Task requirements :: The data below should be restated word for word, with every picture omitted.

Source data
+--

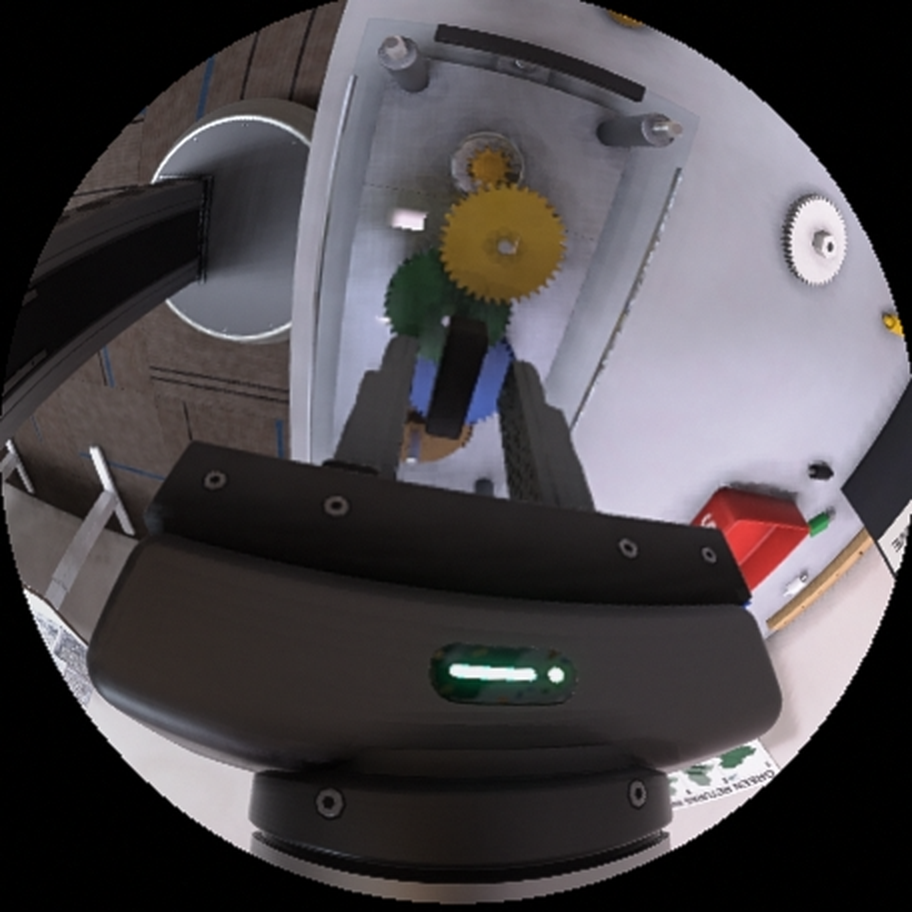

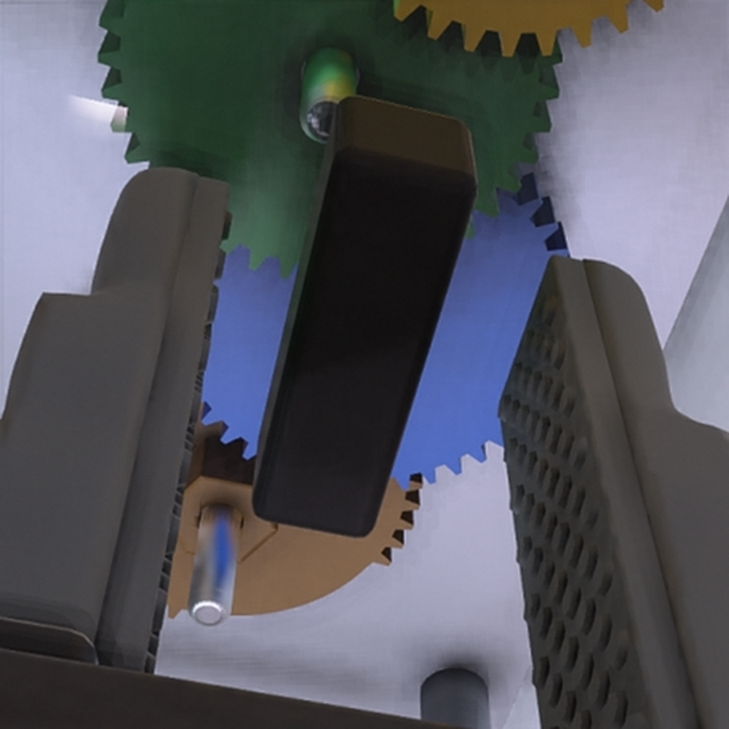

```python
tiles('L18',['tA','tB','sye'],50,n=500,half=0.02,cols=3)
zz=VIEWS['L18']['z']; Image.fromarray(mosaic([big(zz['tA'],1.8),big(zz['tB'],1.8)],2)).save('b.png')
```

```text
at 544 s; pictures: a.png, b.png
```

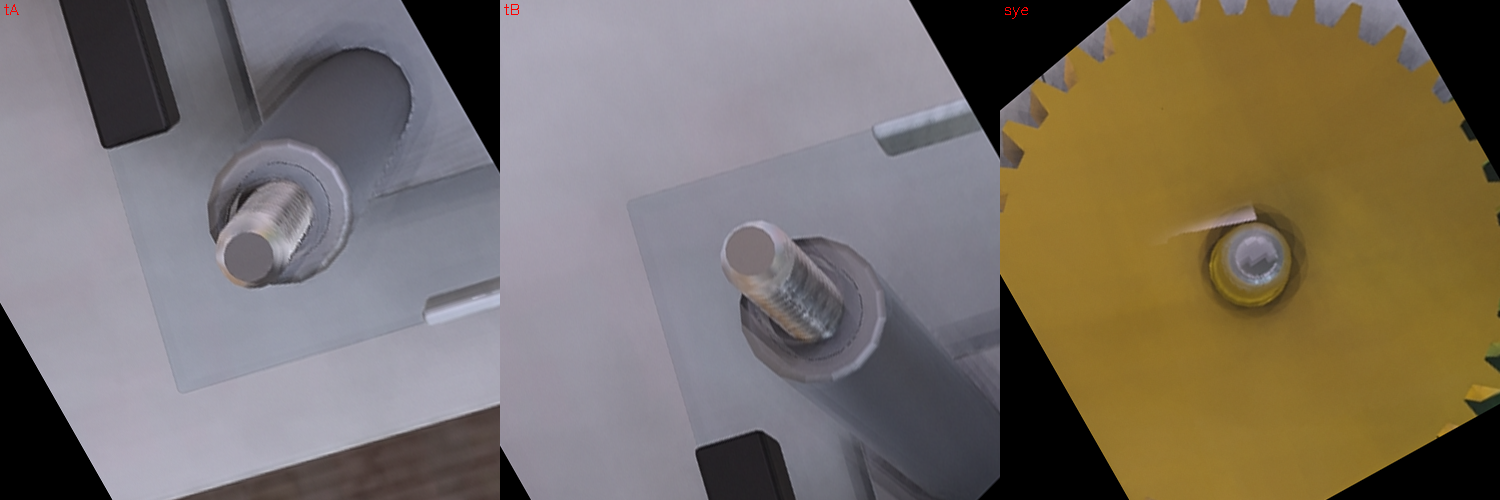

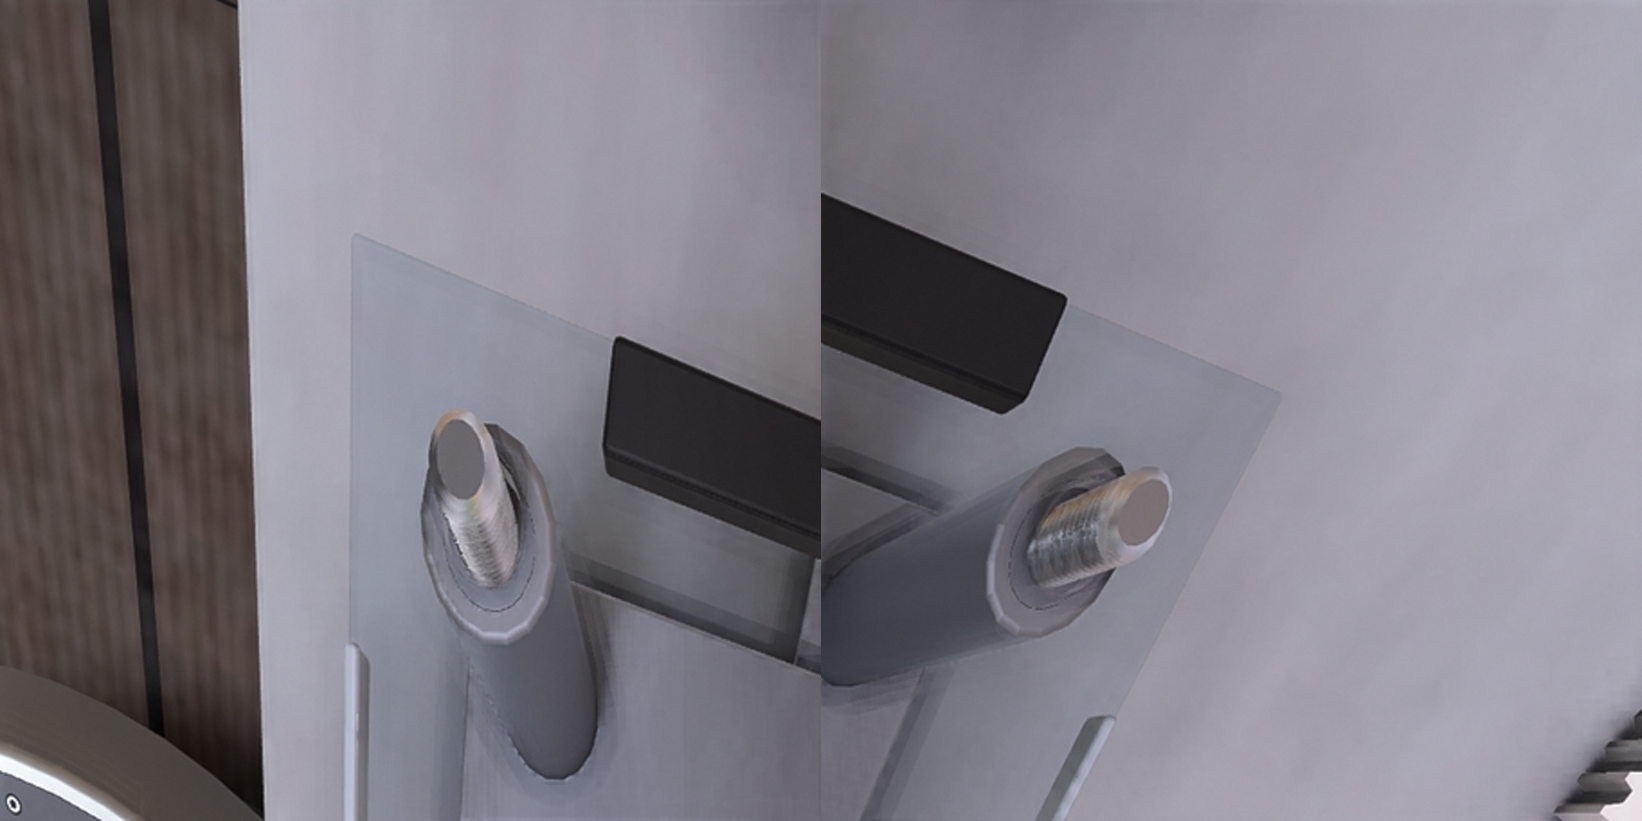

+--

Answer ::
```python
tiles('L18',['tA','tB','sye'],50,n=500,half=0.02,cols=3)
zz=VIEWS['L18']['z']; Image.fromarray(mosaic([big(zz['tA'],1.8),big(zz['tB'],1.8)],2)).save('b.png')
```

```text
at 544 s; pictures: a.png, b.png
```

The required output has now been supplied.